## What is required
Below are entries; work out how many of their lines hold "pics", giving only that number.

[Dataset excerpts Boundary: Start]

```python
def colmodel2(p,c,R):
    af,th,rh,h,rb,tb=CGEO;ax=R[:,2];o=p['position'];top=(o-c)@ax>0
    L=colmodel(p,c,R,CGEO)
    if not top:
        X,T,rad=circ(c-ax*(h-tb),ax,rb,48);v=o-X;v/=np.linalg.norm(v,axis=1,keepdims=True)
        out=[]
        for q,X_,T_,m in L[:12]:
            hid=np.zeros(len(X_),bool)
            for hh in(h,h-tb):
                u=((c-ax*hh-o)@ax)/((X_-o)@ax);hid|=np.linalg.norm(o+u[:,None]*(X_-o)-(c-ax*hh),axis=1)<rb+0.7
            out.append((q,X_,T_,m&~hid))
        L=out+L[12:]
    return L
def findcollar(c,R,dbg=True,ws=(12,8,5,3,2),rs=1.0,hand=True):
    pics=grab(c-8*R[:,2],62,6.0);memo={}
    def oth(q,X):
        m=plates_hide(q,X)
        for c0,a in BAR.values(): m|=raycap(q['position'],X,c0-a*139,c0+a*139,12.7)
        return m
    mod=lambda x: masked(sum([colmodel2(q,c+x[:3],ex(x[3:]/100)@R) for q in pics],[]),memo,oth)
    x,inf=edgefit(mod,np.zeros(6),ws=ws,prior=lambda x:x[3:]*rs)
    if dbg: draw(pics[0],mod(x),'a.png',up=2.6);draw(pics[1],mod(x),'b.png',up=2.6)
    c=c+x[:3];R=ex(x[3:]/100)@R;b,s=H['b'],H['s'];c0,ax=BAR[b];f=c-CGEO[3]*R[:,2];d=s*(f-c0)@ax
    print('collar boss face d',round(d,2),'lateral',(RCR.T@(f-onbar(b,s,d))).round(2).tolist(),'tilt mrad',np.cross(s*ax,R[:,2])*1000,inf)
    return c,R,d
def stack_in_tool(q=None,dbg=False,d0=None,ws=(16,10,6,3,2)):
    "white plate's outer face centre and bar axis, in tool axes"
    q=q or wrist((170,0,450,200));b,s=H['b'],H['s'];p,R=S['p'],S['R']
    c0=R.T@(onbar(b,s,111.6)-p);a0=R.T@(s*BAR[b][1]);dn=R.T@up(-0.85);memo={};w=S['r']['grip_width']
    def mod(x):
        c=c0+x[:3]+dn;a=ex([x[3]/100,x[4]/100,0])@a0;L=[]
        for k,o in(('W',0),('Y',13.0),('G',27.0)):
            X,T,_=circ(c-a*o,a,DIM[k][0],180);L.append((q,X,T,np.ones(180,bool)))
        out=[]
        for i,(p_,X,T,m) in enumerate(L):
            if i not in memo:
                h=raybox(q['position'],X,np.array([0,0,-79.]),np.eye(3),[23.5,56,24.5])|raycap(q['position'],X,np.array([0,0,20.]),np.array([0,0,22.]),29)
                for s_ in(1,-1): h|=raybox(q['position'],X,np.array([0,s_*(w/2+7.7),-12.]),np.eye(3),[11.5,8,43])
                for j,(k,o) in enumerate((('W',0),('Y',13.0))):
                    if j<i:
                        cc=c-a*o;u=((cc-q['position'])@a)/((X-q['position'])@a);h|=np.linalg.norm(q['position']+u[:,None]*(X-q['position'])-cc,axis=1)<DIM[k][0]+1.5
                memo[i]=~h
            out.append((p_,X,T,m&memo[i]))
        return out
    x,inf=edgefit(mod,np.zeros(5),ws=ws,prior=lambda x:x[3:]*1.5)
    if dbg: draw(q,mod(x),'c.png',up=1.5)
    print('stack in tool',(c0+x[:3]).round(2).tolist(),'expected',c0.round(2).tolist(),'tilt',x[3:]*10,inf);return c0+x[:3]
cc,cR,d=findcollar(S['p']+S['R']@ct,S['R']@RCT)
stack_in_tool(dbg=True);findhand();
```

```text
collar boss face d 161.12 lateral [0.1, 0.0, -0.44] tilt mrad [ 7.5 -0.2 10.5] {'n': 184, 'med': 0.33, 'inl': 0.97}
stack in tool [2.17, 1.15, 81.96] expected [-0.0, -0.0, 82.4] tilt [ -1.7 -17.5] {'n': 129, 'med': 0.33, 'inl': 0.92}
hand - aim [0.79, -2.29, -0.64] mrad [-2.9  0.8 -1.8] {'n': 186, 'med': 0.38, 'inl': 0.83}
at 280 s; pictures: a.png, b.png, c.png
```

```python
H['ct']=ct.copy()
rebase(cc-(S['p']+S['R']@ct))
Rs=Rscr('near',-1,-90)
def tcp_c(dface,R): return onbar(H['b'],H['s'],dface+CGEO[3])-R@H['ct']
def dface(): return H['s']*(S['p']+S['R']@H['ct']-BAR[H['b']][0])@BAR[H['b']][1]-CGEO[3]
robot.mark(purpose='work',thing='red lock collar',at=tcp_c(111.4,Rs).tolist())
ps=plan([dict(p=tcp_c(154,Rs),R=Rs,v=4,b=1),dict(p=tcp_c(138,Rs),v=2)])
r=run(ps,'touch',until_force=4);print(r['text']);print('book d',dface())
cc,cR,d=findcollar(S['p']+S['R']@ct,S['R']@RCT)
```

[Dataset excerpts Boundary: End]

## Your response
3